Anastomotic leakage following gastrointestinal surgery remains a frequent and serious complication associated with a high morbidity and mortality. Indocyanine green fluorescence angiography (ICG-FA) is a newly developed technique to measure perfusion intraoperatively. The aim of this paper was to systematically review the literature concerning ICG-FA to assess perfusion during the construction of a primary gastrointestinal anastomosis in order to predict anastomotic leakage.

METHODS

The following four databases PubMed, Scopus, Embase, and Cochrane were independently searched by two authors. Studies were included in the review if they assessed anastomotic perfusion intraoperatively with ICG-FA in order to predict anastomotic leakage in humans.

RESULTS

Of 790 screened papers 14 studies were included in this review. Ten studies (n = 916) involved patients with colorectal anastomoses and four studies (n = 214) patients with esophageal anastomoses. All the included studies were cohort studies. Intraoperative ICG-FA assessment of colorectal anastomoses was associated with a reduced risk of anastomotic leakage (n = 23/693; 3.3 % (95 % CI 1.97-4.63 %) compared with no ICG-FA assessment (n = 19/223; 8.5 %; 95 % CI 4.8-12.2 %). The anastomotic leakage rate in patients with esophageal anastomoses and intraoperative ICG-FA assessment was 14 % (n = 30/214). None of the studies involving esophageal anastomoses had a control group without ICG-FA assessment.

CONCLUSION

No randomized controlled trials have been published. ICG-FA seems like a promising method to assess perfusion at the site intended for anastomosis.

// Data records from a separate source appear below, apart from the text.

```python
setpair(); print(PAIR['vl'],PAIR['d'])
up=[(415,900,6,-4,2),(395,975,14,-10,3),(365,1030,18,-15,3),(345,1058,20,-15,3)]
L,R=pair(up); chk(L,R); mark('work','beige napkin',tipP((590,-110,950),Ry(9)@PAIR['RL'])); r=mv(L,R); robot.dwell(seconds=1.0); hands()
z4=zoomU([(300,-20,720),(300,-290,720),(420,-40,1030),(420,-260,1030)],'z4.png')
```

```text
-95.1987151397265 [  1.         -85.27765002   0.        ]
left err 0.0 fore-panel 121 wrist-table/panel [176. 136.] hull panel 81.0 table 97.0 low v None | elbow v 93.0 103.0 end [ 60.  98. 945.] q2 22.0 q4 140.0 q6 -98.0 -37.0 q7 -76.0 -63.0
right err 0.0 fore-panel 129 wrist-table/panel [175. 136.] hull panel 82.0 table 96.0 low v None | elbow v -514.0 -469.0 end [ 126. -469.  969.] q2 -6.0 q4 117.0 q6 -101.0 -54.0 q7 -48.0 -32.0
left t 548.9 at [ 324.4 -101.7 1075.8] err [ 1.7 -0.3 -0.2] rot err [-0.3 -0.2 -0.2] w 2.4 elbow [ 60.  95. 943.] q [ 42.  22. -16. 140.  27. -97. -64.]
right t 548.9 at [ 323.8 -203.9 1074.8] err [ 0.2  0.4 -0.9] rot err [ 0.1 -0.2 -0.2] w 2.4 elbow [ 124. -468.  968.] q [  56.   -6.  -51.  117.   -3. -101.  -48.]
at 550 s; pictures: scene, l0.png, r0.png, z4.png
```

However, we do not have the sufficient evidence to determine that the method can reduce the leak rate.

摘要

目的

胃肠手术后吻合口漏仍然是一种常见且严重的并发症,具有较高的发病率和死亡率。吲哚菁绿荧光血管造影术(ICG-FA)是一种新开发的术中测量灌注的技术。本文旨在系统回顾有关ICG-FA评估原发性胃肠吻合术构建过程中灌注以预测吻合口漏的文献。

方法

两名作者独立检索了以下四个数据库:PubMed、Scopus、Embase和Cochrane。如果研究使用ICG-FA术中评估吻合口灌注以预测人类吻合口漏,则纳入本综述。

结果

在筛选的790篇论文中,有14项研究纳入本综述。10项研究(n = 916)涉及结直肠吻合术患者,4项研究(n = 214)涉及食管吻合术患者。所有纳入研究均为队列研究。结直肠吻合术的术中ICG-FA评估与吻合口漏风险降低相关(n = 23/693;3.3%(95%CI 1.97 - 4.63%),而未进行ICG-FA评估的情况(n = 19/223;8.5%;95%CI 4.8 - 12.2%)。食管吻合术患者且进行术中ICG-FA评估的吻合口漏率为14%(n = 30/214)。涉及食管吻合术的研究均没有未进行ICG-FA评估的对照组。

结论

尚无随机对照试验发表。ICG-FA似乎是一种评估吻合部位灌注的有前景的方法。然而,我们没有足够的证据确定该方法能降低漏率。